Don't mistake me. I don't mean to be a piss ant. It's just that I think that we in the "equity party" have got to get serious. To that end, and in case it helps, here's a link to a little report -- it sports the snappy tile of A Brief, Adequacy and Equity-Based Evaluation of Some Prominent Climate Policy Frameworks and Proposals -- that EcoEquity just wrote for the Heinrich Boell Foundation in Berlin. HBF, in case you don't know, is the major German Green foundation and has supporters of C&C on its staff.
In this report, we briefly consider six approaches to a post-Kyoto climate regime, all of which claim to be fair. We evaluate each of them on its own terms, and also in terms of its ability, or potential ability, to deliver the all-important quality that we call "developmental equity."
We say "frameworks and proposals" because one of our six, the Climate Action Network's "Viable Framework for Preventing Dangerous Climate Change," is too general to be a taken as a proposal. In fact, two of the others, the South-North Dialogue's "Equity in the Greenhouse" proposal and our own "Greenhouse Development Rights," can be considered as attempts to flesh out the CAN framework.

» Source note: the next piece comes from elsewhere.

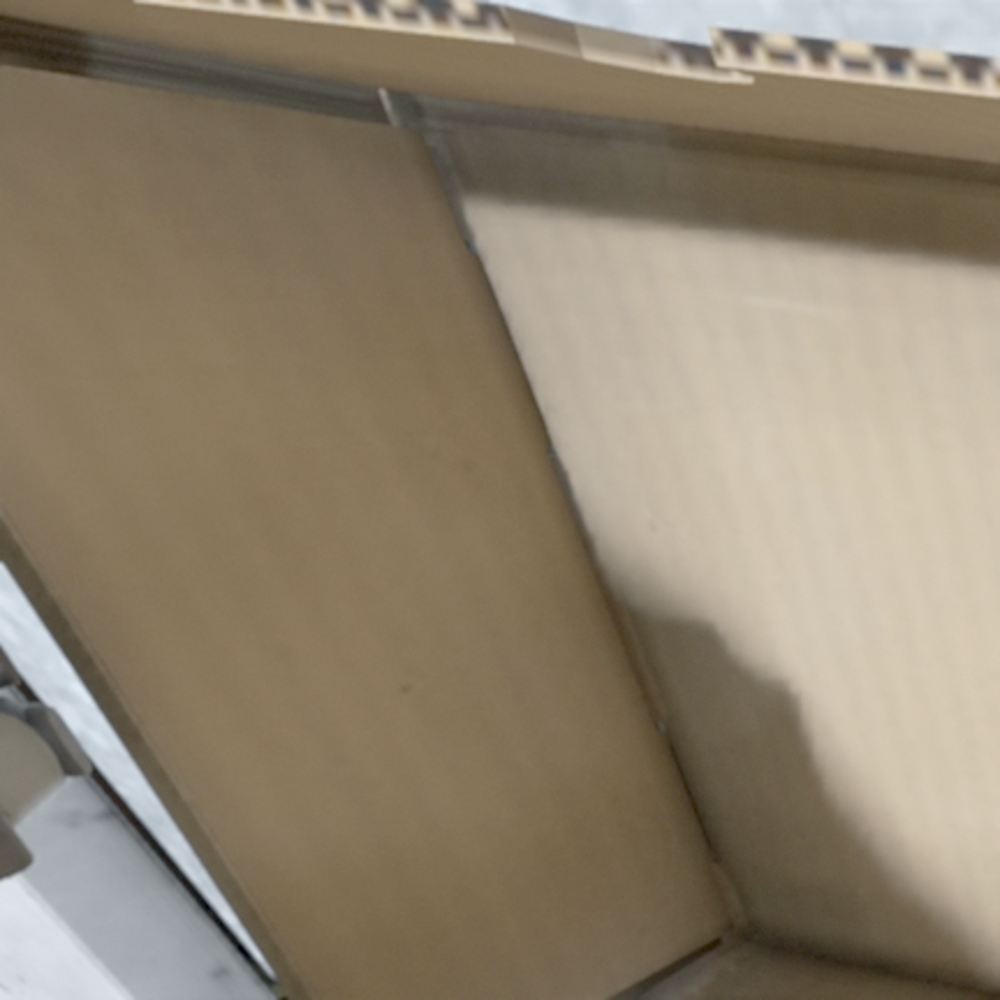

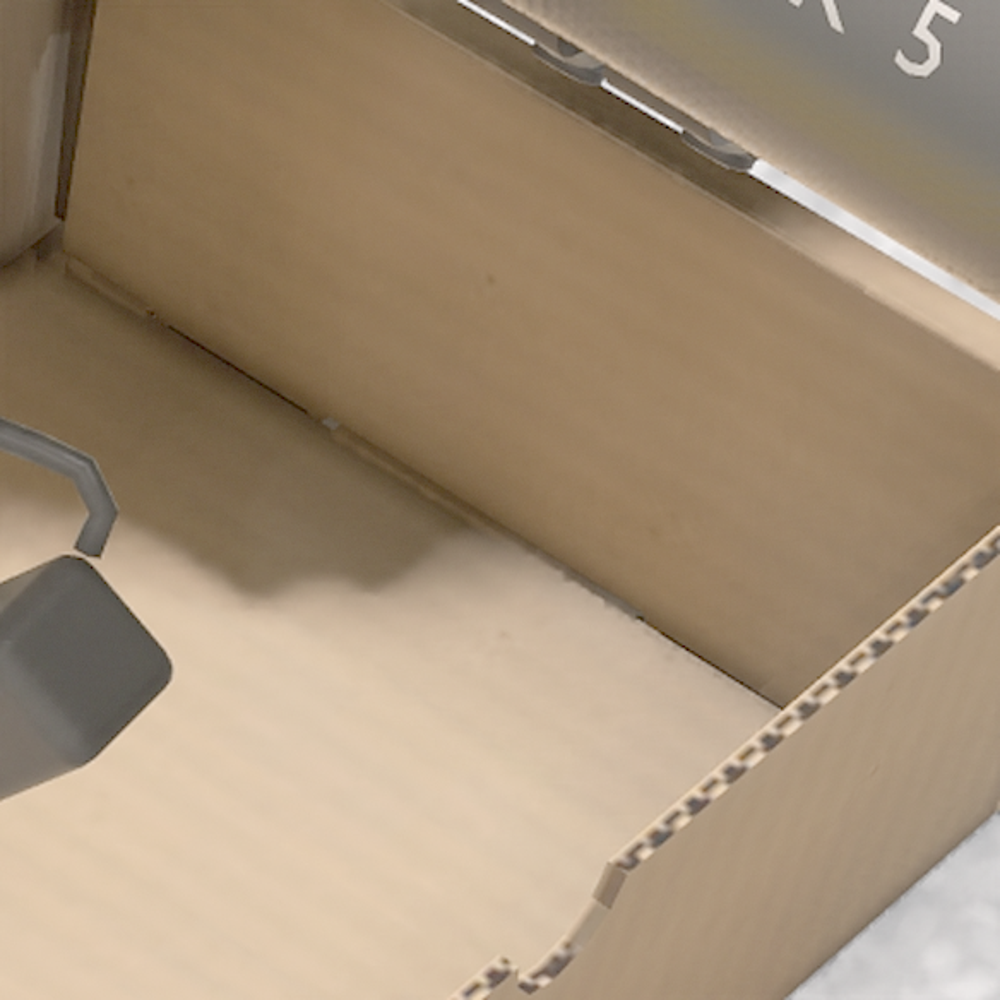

In any case, these six (the others include "Contraction and Convergence" and the Vatttenfall Proposal, which is notable because it was just made by a major European utility) were chosen because they all have something of a political profile, and, of course, because they all claim to be based on explicit equity principles. In this they're notably different from most other approaches now in play and under development, and considering them as a group turns out be instructive.
And, yes, one of the six is our own Greenhouse Development Rights, but we think that you'll find that, in evaluating it, we've been fair. I hope that you'll also appreciate the we've tried to be fair to C&C.